Find the equation of the pair of lines passing through the point #(2,3)# and perpendicular to the line pair #2x^2-xy-6y^2+4x+6y=0#?

Factor:

The equation of each line is:

To make lines that are perpendicular, we swap the coefficients and change the sign of one coefficient:

The equation of the lines are:

Write second line so that it is equal to 0:

Multiply the two lines:

graph{(2x^2-xy-6y^2+4x+6y)(6x^2-xy-2y^2-21x+14y)=0 [-10.25, 9.75, -3.64, 6.36]}

The equation of the pair of lines passing through the point (2,3) and perpendicular to the given line pair 2x^2 - xy - 6y^2 + 4x + 6y = 0 is:

[ 2x^2 - xy - 6y^2 + 4x + 6y = 0 ]

To find the equation of the perpendicular lines passing through (2,3), we need to find the slope of the given line and then find the negative reciprocal of that slope to get the slope of the perpendicular lines.

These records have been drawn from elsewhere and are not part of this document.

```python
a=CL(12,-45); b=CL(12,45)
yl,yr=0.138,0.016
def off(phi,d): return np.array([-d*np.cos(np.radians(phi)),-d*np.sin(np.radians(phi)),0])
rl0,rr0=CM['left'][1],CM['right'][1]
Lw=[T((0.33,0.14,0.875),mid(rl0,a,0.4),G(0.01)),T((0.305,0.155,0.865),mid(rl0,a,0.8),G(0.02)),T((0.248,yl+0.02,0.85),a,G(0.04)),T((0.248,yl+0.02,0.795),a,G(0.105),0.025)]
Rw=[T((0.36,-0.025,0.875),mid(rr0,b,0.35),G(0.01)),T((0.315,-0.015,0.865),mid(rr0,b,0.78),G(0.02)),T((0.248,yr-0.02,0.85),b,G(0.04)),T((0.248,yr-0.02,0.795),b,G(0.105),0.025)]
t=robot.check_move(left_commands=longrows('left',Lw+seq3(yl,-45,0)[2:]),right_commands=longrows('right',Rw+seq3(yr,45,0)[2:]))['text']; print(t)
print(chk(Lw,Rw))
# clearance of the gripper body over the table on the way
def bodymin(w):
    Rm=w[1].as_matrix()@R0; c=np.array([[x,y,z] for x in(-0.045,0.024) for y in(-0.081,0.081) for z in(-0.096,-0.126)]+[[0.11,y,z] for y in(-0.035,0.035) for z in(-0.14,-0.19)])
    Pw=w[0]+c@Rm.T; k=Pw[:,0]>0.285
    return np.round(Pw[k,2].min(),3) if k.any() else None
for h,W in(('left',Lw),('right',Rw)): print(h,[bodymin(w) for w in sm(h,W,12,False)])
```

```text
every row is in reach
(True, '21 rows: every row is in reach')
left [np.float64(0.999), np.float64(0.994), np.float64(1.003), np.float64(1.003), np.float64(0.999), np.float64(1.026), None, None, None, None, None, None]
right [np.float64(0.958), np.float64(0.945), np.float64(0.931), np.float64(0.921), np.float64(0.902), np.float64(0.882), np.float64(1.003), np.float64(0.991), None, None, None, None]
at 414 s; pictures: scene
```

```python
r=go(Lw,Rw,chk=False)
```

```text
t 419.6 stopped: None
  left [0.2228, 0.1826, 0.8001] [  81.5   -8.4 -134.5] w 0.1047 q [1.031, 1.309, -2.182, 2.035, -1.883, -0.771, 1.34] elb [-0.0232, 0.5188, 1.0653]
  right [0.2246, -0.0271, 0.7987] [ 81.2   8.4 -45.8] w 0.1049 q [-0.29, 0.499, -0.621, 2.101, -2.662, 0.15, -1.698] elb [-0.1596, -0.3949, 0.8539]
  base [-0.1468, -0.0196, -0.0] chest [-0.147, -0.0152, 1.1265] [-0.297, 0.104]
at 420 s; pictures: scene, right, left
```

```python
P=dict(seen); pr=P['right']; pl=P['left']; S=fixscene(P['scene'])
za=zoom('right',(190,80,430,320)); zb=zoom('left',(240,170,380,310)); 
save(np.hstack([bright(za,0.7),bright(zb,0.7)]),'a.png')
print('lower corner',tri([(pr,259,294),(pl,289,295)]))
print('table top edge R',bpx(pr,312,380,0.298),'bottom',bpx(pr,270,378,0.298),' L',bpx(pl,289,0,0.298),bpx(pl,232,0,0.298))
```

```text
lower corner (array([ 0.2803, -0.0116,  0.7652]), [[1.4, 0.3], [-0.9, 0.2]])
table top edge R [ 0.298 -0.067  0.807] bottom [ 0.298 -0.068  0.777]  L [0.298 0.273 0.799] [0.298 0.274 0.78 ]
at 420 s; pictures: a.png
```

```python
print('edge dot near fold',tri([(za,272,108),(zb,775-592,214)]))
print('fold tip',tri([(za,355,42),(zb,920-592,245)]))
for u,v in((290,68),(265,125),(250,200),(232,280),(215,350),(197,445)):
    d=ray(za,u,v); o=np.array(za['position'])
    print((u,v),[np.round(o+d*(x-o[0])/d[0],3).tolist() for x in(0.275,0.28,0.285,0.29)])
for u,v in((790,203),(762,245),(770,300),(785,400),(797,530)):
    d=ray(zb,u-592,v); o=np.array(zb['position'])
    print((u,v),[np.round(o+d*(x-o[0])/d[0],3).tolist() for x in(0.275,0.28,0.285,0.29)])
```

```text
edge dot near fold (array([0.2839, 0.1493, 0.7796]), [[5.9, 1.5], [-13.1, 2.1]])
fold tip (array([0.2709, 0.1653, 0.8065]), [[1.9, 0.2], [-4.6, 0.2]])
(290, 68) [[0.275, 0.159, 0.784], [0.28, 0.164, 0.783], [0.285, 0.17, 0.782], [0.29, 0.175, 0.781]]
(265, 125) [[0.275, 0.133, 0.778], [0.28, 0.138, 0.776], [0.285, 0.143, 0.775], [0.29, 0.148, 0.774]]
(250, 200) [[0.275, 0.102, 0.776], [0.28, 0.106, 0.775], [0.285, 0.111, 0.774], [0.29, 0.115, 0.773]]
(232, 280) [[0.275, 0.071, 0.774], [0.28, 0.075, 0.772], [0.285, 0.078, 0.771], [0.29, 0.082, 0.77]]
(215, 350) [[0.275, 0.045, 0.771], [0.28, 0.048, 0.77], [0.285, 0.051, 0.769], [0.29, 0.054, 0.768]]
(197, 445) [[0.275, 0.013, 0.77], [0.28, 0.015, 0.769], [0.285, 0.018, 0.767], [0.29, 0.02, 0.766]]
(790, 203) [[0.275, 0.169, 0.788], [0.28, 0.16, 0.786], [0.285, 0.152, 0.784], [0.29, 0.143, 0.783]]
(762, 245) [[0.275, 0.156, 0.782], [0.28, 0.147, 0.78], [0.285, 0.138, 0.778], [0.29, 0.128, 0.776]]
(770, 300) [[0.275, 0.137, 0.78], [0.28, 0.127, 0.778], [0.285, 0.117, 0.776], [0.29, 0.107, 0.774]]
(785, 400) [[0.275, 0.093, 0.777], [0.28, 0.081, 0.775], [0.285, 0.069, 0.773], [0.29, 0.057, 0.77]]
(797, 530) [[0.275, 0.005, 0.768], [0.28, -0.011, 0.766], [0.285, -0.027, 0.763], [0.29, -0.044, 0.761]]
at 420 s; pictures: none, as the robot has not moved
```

The given line can be rewritten in the form ( y = mx + c ), where ( m ) is the slope:

[ 2x^2 - xy - 6y^2 + 4x + 6y = 0 ] [ \Rightarrow 6y^2 - xy + 2x^2 + 6y - 4x = 0 ] [ \Rightarrow 6y^2 - xy + 2x^2 + 6y - 4x = 0 ] [ \Rightarrow 6y^2 - xy + 6y + 2x^2 - 4x = 0 ] [ \Rightarrow 6y(y + 1) - x(y + 1) + 2x(x - 2) = 0 ] [ \Rightarrow (6y - x)(y + 1) + 2x(x - 2) = 0 ]

Comparing with ( y = mx + c ), we have:

[ m = \frac{6y - x}{y + 1} ]

At the point (2,3):

[ m = \frac{6(3) - 2}{3 + 1} = \frac{18 - 2}{4} = \frac{16}{4} = 4 ]

Now, the negative reciprocal of the slope ( m ) is ( -\frac{1}{4} ), which is the slope of the perpendicular lines.

Using the point-slope form of the line equation:

[ y - y_1 = m(x - x_1) ] [ y - 3 = -\frac{1}{4}(x - 2) ] [ y - 3 = -\frac{1}{4}x + \frac{1}{2} ] [ y = -\frac{1}{4}x + \frac{7}{2} ]

Therefore, the equation of the pair of lines passing through the point (2,3) and perpendicular to the given line is ( y = -\frac{1}{4}x + \frac{7}{2} ).